|1.1 “Customer” means the party placing the order with Bulls Eye Taxidermy|
1.2 “Bulls Eye” means Bulls Eye Taxidermy
1.2 “the work” means the work which the customer requires Bulls Eye to perform in accordance with the afore said order
2. The order will only be deemed to have been accepted by Bulls Eye once a duly authorized representative of Bulls Eye has approved such order.
3. Bulls Eye will not be obligated to commence with any of the work until the deposit as stated on the order has been paid in full. In the event of the customer cancelling the order for whatever reason, Bulls Eye shall be entitled to retain the full deposit and the customer shall have no claim against Bulls Eye for the repayment of such deposit or any other portion thereof. Notwithstanding the aforesaid provision Bulls Eye shall under no circumstance be obligated to accept any purported cancellation of the order by the customer
4. The full balance of all amounts due to Bulls Eye in respect of the work performed by Bulls Eye shall immediately become due and payable upon completion of the work. All arrear amount owing to Bulls Eye by the customer shall bear interest at the rate of 2.5% per month.
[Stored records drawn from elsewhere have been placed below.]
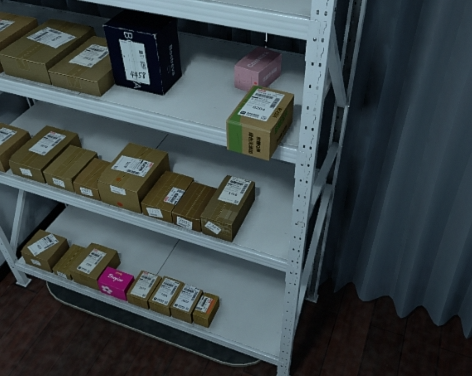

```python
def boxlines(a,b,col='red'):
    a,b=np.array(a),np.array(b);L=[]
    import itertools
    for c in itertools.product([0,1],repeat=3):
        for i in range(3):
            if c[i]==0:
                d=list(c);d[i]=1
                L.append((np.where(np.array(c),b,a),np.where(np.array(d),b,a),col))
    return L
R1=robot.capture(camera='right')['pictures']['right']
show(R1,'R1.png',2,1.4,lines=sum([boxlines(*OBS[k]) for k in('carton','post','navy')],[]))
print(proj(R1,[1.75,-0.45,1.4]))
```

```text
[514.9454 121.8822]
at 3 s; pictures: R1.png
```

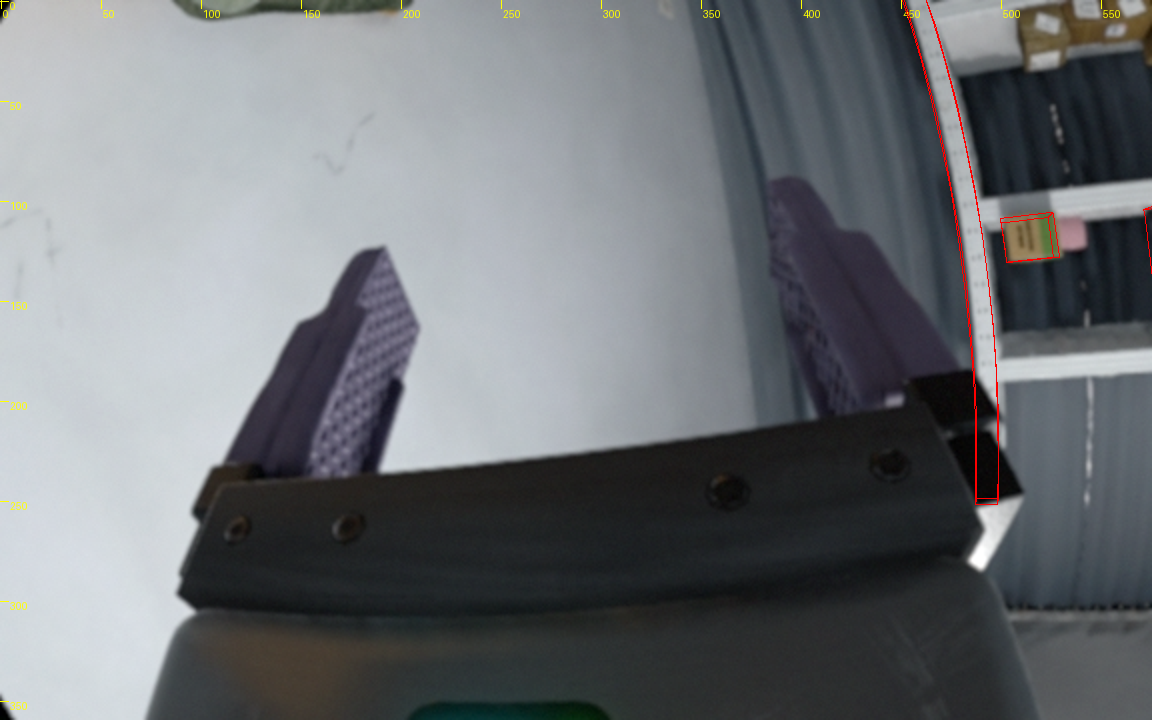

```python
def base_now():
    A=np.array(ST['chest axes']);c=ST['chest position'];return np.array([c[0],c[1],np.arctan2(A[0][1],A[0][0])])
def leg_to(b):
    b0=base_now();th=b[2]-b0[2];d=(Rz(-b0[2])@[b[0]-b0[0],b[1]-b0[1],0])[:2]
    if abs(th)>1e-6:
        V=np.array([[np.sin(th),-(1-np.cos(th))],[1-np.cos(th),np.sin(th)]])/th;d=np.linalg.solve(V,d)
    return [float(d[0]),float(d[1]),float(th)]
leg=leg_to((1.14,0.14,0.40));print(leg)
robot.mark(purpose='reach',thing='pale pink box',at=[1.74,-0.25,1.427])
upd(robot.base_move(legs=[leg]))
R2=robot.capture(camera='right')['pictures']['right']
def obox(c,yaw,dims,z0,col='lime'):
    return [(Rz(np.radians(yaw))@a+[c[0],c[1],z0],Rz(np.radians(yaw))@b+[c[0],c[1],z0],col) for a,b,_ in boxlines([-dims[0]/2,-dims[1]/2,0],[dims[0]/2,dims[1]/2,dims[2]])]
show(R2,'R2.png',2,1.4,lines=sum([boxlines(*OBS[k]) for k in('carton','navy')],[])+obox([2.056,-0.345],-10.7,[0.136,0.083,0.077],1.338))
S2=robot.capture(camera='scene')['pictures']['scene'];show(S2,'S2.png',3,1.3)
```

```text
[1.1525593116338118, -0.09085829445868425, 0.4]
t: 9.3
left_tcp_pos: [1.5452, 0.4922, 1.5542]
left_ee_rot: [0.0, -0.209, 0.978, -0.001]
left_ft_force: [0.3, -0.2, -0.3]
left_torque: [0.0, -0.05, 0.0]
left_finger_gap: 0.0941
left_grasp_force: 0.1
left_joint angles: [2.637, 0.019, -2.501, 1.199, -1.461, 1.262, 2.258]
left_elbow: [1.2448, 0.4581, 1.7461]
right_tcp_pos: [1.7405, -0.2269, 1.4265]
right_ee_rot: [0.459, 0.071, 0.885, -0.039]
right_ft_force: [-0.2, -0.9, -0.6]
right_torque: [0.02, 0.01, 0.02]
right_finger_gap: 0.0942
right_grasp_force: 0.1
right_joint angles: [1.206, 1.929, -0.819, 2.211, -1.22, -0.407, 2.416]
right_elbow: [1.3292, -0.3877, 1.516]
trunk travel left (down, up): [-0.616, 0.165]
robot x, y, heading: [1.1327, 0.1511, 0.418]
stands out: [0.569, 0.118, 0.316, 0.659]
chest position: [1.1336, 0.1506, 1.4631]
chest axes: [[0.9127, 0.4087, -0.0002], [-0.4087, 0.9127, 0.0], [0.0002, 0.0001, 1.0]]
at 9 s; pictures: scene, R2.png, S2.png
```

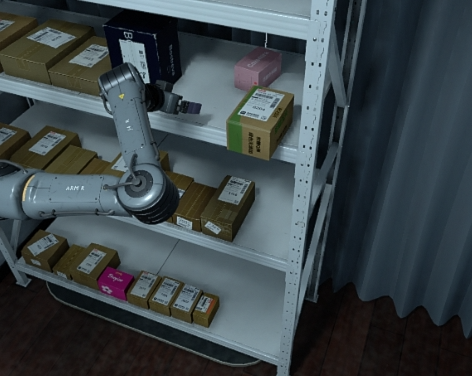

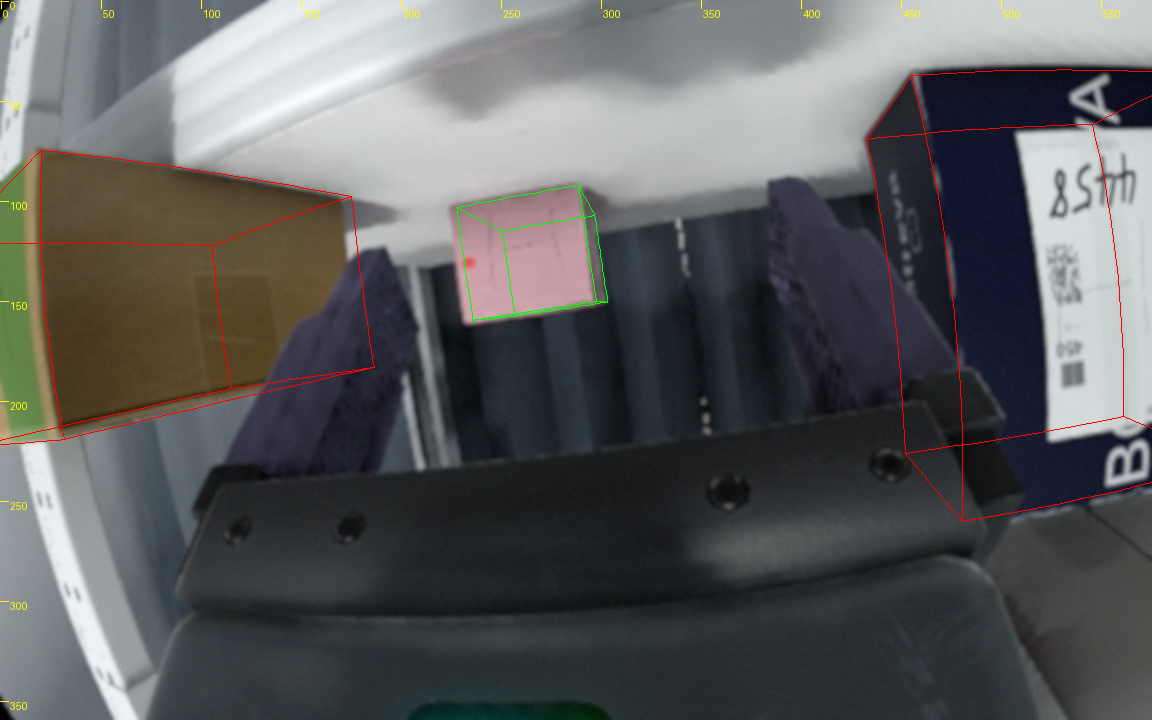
5. The entire risk in respect of all goods delivered by the customer to Bulls Eye shall at all times remain vested in the customer and it is specially agreed that Bulls Eye will not in any manner whatsoever be liable for any loss of or damages caused to such goods as a result of fire, theft, riots, adverse weather conditions, bacterial or other contaminates or any other cause whatsoever. The customer hereby irrevocably indemnifies Bulls Eye against any direct or indirect damages which the customer may suffer as a result of any loss or damage caused to such goods.
6. In the event of Bulls Eye being unable, for any reason whatsoever to perform the work, Bulls Eye shall be entitled to notify the customer accordingly. In any such event the customer shall not have any claim of any nature whatsoever against Bulls Eye.
7. In the event of the customer failing to make payment of any outstanding amount owing to Bulls Eye in respect of the work within 60 (sixty) days after having been called upon by Bulls Eye in writing to make such a payment, Bulls Eye shall be entitled to sell such goods in order to cover the outstanding amount owing to Bulls Eye, for this purpose, the customer hereby irrevocably authorizes Bulls Eye to sell the goods to defray expenses incurred by Bulls Eye.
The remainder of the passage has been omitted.